Linearly-invariant families and generalized Meixner–Pollaczek polynomials

The extremal functions  $f_0(z)$  realizing the maxima of some functionals (e.g. $max|a_3|$, and  $maxarg{f}^{{}^{\prime }}(z)$) within the so-called universal linearly invariant family $U_{\alpha }$ (in the sense of Pommerenke [10]) have such a form that $f_0^{{}^{\prime }}(z)$  looks similar to generating function for Meixner-Pollaczek (MP) polynomials [2], [8]. This fact gives motivation for the definition and study of the generalized Meixner-Pollaczek (GMP) polynomials $P_n^{\lambda }(x;\theta ,\psi )$ of a real variable $x$ as coefficients of $$G^{\lambda }(x;\theta ,\psi ;z)=\frac{1}{(1-z{e}^{i\theta }{)}^{\lambda -ix}(1-z{e}^{i\psi }{)}^{\lambda +ix}}=\sum _{n=0}^{\mathrm{\infty }}{P}_n^{\lambda }(x;\theta ,\psi )z^n,|z|<1,$$ where the parameters $\lambda$, $\theta$, $\psi$ satisfy the conditions: $\lambda >0$, $\theta \in (0,\pi )$, $\psi \in \mathbb{R}$. In the case $\psi =-\theta$ we have the well-known (MP) polynomials. The cases $\psi =\pi -\theta$ and $\psi =\pi +\theta$ leads to new sets of polynomials which we call quasi-Meixner-Pollaczek polynomials and strongly symmetric Meixner-Pollaczek polynomials.
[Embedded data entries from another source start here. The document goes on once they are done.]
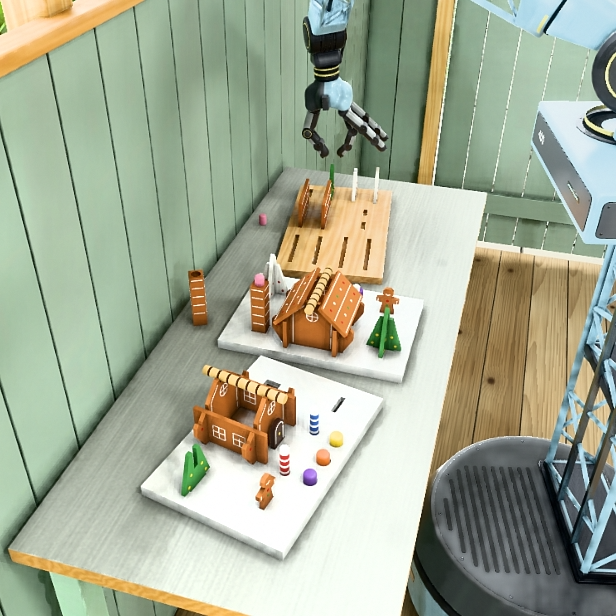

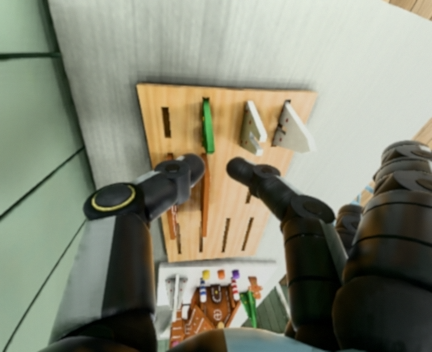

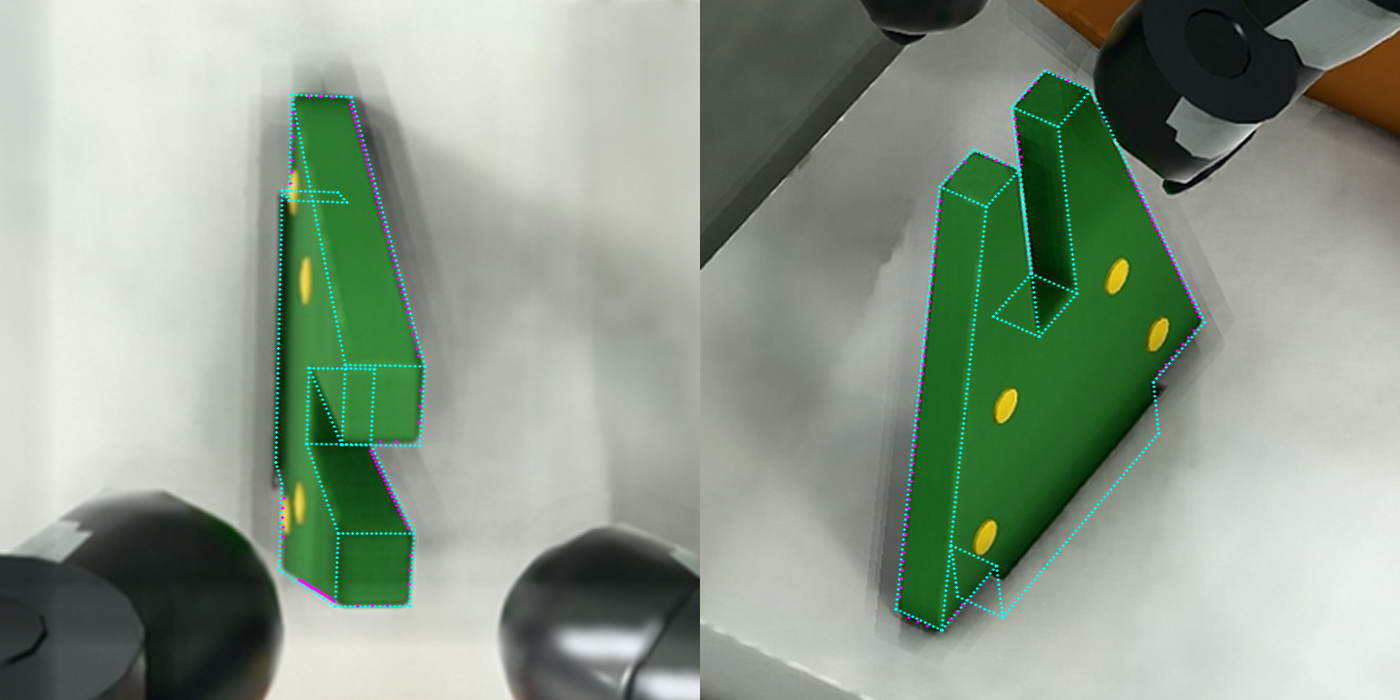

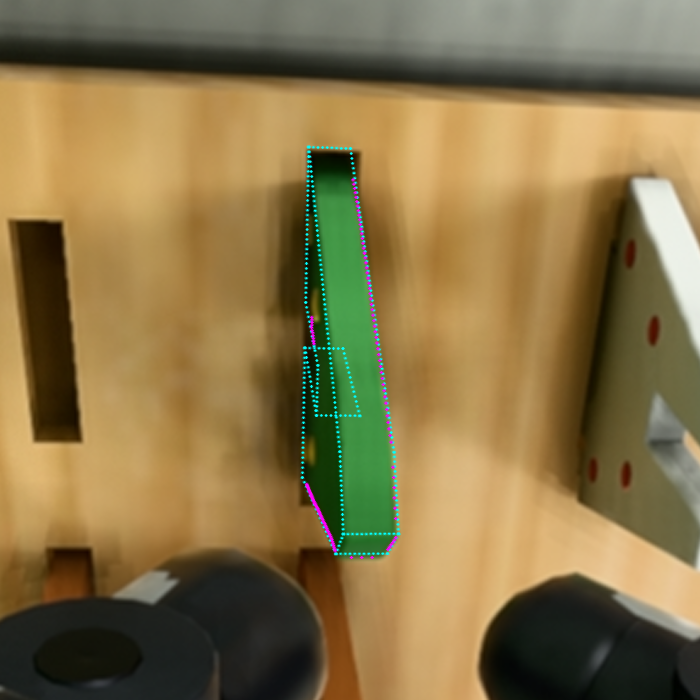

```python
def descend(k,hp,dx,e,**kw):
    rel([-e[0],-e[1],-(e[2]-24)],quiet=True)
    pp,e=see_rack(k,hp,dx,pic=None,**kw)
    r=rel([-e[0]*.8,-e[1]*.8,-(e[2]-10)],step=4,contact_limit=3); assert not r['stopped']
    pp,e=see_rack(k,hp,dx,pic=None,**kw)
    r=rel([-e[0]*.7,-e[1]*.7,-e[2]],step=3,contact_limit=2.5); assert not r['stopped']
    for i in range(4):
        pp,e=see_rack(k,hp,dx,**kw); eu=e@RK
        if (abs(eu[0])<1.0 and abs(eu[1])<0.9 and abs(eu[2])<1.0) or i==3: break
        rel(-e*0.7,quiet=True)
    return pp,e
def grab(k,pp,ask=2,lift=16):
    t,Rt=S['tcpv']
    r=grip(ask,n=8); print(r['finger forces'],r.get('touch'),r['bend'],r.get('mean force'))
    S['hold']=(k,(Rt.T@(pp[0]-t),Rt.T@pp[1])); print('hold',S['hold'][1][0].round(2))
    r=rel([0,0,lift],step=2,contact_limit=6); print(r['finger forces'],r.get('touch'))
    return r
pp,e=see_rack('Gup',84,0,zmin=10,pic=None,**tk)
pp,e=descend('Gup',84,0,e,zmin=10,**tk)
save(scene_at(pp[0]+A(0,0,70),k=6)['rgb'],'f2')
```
If  $x=0$,  then we have an obvious generalization of the Gegenbauer polynomials.The properties of (GMP) polynomials as well as of some families of holomorphic functions  $|z|<1$  defined by the Stieltjes-integral formula, where the function  $z{G}^{\lambda }(x;\theta ,\psi ;z)$ is a kernel, will be discussed.